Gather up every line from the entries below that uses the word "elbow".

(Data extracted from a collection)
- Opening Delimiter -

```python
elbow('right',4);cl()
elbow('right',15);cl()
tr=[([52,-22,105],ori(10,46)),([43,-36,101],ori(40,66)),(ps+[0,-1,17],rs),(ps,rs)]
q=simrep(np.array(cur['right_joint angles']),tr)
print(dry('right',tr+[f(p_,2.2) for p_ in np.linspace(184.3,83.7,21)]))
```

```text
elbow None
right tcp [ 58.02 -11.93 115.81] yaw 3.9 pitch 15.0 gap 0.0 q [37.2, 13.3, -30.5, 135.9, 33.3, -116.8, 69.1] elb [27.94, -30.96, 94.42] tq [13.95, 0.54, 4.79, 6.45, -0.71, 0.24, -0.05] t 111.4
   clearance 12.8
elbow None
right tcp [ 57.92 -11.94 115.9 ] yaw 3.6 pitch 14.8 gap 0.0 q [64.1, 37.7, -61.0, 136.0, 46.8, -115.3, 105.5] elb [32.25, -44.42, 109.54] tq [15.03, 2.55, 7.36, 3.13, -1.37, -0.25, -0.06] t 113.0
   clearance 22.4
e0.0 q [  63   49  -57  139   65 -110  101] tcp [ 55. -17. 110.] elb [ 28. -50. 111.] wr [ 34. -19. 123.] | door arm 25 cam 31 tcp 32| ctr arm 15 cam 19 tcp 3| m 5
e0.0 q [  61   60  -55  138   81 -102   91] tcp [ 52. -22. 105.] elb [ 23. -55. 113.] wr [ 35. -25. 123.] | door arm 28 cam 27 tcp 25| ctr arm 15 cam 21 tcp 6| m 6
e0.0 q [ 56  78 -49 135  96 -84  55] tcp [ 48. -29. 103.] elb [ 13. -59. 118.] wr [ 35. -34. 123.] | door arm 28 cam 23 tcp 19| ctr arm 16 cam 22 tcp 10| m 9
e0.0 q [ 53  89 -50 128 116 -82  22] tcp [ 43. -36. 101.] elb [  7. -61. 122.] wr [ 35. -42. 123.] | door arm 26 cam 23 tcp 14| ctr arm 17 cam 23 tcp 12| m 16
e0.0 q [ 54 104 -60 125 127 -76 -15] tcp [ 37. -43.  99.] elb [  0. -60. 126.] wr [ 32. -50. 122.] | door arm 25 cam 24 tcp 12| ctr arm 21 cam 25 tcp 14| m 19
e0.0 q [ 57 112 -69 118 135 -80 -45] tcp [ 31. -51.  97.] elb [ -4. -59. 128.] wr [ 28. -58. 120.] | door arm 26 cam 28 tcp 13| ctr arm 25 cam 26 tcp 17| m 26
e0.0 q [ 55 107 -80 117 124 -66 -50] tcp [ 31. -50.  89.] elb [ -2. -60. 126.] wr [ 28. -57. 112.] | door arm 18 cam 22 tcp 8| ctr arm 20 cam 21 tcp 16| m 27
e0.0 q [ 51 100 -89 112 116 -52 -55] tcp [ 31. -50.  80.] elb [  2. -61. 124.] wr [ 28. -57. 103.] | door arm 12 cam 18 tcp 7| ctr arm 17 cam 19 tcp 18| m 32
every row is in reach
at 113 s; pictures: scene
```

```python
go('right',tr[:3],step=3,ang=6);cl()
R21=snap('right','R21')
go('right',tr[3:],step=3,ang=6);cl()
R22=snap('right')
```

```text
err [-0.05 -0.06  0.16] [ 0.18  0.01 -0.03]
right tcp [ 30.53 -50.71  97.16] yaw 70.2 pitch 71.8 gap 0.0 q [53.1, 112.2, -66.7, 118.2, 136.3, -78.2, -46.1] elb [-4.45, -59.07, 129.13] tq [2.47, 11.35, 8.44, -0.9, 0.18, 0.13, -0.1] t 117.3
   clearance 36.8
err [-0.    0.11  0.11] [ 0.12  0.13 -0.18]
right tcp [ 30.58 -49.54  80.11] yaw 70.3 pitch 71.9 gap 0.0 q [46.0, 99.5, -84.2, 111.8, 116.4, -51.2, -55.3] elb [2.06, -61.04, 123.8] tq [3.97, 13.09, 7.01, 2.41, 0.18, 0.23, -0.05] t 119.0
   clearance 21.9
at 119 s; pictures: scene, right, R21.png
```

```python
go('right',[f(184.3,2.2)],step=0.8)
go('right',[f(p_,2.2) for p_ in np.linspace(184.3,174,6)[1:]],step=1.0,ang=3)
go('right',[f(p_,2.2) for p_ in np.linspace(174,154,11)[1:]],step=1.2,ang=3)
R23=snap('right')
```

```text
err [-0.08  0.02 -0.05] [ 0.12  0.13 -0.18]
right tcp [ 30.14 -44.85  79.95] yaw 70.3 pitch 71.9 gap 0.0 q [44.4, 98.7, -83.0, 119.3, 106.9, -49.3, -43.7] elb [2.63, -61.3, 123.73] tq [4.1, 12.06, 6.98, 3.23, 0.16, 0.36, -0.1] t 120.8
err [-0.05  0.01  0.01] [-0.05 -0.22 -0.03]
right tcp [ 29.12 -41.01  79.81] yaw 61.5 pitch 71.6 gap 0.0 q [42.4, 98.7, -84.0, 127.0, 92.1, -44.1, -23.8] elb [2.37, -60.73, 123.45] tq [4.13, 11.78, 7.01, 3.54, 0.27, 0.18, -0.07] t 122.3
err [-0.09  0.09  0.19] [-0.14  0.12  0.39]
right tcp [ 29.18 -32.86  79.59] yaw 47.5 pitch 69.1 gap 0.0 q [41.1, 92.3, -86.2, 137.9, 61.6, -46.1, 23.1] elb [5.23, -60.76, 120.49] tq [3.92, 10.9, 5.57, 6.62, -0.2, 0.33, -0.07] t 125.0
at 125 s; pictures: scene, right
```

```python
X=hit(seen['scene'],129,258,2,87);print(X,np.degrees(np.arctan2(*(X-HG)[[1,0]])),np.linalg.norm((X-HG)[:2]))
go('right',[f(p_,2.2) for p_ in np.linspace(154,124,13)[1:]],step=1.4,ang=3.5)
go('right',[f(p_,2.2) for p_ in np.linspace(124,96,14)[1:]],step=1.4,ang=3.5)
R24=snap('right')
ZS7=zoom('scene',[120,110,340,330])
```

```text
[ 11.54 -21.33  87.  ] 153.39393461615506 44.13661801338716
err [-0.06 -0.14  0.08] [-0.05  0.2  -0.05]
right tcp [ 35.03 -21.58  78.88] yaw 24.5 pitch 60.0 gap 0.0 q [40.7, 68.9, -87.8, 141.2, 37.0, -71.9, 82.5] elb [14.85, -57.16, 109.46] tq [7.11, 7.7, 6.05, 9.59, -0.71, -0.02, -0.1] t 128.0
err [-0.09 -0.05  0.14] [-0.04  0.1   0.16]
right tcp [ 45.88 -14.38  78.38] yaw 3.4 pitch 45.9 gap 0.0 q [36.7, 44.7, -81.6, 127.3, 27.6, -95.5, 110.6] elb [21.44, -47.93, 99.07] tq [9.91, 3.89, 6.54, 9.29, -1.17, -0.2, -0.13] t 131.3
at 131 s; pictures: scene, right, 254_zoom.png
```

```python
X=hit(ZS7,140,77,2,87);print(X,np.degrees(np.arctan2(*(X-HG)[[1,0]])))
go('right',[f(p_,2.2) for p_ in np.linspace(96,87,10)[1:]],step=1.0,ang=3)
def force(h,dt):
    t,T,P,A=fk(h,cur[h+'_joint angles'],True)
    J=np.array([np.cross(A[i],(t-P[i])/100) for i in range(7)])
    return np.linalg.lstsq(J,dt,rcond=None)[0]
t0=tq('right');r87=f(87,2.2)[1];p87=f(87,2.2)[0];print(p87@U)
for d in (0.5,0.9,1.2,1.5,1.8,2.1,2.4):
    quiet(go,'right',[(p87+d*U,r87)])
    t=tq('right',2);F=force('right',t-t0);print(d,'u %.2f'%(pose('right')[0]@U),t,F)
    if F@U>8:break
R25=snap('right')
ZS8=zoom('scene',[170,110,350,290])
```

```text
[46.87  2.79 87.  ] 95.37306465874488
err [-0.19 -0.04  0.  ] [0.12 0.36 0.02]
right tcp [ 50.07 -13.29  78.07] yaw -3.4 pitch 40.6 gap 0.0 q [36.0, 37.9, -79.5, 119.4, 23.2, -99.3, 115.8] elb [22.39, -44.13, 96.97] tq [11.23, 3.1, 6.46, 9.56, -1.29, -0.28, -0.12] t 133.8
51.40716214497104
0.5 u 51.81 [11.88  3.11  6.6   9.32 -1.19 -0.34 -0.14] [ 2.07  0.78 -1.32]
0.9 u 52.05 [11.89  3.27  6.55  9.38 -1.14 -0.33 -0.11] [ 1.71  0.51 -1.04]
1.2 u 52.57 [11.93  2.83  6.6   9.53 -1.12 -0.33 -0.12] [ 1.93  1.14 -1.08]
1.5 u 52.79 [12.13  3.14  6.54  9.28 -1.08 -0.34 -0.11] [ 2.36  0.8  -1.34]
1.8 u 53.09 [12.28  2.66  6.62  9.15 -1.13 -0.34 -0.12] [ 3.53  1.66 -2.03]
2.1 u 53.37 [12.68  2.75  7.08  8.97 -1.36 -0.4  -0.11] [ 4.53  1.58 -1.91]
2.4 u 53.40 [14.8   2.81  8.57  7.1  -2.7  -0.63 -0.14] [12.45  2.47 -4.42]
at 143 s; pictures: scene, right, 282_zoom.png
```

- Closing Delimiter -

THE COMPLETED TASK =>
elbow('right',4);cl()
elbow('right',15);cl()
elbow None
elbow None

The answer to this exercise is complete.